Convenience; the cool factor; new toys that incrementally, addictively sap a user’s independence from technology’s spidery web. In California, a man has been raising money on Indiegogo.com to market a combination salt shaker and voice-activated centrepiece that he calls SMALT. You talk to the device or shake your phone and sodium chloride comes out.

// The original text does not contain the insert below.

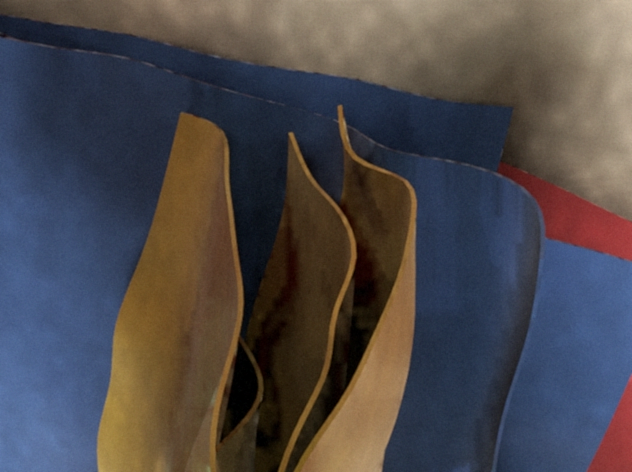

What’s next: SMEPPER? “It’s like everything else,” says Mowles. “It’s a stupid idea until we adopt it, and then we can’t live without it.”

Who buys the little cameras that Aartech sells? Nursing homes, to prevent abuse of patients. Homeowners with what Mowles calls “the crazy neighbour.” Alien-hunters tracking UFOs. “A lot of people who suspect that their spouse is cheating,” says Mowles. “Though if you’ve already lost that level of trust, you’re wasting your time and money.”

Mowles doesn’t have a surveillance camera in his office—or at least that’s what he tells a visitor. He has taped over the lens on his laptop, although, he says, “I don’t know why—it gets my audio anyway.”

Soon enough, there will be so many cameras looking at us that the world will run out of tape.

“What if they hack our smart door locks?” Mowles muses. “We all talk to our cars. What if they hack your car?”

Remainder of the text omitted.